If a writer claims something is true that he or she knows demonstrably to be false, that simply adds one more lie to the many lies that have been piled upon us throughout history. And lies can be dangerous, as recent battles with Holocaust deniers have come to show us. If a writer of a work of "nonfiction" is shown to be lying, it becomes a lot easier for us to become less trusting of the next writer who claims to be telling us the truth. And eventually we'd reach the point where once again our trust in people is reduced to that tiny circle of friends and family that we relied upon as children.

I know, I've strayed rather far from discussing Robert's Rules in this post...but in the end, it's all still about writing.

Comments

Fictional works about real people are a tricky case. The movie The Brothers Grimm strays so far from truth that no one could ever confuse them. But what about one like Amadeus, where it's close enough to the truth that some people mistake it for history? Or Richard III? Is the author misleading the audience? I don't think so, but it's a tough call.
Most people tend to accept those as dramatizations, meaning that we don't necessarily expect them to be completely accurate. But yeah, a movie or a play can become the common vision in our cultural history, even when the facts are off.
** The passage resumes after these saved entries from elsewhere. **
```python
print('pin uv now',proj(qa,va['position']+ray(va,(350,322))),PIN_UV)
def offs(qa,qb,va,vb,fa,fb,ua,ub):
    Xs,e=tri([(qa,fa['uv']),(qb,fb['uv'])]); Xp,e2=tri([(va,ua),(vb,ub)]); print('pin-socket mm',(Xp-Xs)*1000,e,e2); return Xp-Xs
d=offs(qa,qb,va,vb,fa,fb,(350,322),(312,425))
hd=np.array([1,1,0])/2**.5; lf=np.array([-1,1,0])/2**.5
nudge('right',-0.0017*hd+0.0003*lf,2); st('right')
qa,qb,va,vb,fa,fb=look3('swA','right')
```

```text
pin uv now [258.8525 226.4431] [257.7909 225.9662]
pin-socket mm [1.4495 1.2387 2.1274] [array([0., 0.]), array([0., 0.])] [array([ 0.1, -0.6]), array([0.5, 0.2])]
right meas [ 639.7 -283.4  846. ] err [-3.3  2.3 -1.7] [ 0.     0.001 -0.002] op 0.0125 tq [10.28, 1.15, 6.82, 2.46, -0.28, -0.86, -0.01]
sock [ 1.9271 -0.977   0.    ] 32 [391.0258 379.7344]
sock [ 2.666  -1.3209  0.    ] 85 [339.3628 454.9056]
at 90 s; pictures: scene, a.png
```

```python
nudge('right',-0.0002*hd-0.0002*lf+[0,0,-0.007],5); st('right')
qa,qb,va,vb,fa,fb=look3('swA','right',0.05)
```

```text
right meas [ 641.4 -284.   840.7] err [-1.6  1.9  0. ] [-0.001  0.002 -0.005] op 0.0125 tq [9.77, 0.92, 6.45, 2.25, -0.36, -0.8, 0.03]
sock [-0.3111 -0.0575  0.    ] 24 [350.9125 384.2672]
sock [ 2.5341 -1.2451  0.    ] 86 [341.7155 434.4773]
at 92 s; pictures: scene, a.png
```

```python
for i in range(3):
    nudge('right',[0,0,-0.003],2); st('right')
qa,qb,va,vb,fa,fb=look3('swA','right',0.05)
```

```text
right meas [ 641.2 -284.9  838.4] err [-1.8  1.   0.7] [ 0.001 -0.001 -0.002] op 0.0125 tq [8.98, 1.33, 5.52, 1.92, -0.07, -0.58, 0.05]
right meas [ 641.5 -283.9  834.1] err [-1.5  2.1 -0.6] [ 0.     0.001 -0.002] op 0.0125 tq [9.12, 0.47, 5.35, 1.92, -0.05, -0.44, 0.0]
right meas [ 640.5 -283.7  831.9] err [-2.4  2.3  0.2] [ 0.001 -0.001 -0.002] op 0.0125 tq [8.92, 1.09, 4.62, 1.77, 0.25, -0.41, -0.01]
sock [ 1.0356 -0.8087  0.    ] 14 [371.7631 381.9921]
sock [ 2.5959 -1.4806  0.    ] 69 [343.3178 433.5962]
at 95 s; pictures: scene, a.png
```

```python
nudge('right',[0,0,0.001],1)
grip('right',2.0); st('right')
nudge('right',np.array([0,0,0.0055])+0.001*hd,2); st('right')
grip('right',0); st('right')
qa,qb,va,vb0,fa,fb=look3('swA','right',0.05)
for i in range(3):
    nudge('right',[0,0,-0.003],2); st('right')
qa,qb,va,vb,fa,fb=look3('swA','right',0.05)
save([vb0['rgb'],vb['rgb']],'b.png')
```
When someone presents a work as a memoir, however, I do believe they're setting up a different expectation, that what they describe is the truth, or as close to it as they can get.
It's an interesting rule. A book club I belong to just read I, Claudius. One of the members of the group found it very slow going because she wanted to know exactly how much was real and how much was fictional.

My favorite bit in the book was the conversation between Claudius, Livy, and Pollio on whether history should be written based solely on what happened or to expound on a theme.

"[T]here are two different ways of writing history: one is to persuade men to virtue and the other is to compel men to truth. The first is Livy's way and the other is yours: and perhaps they are not irreconcilable."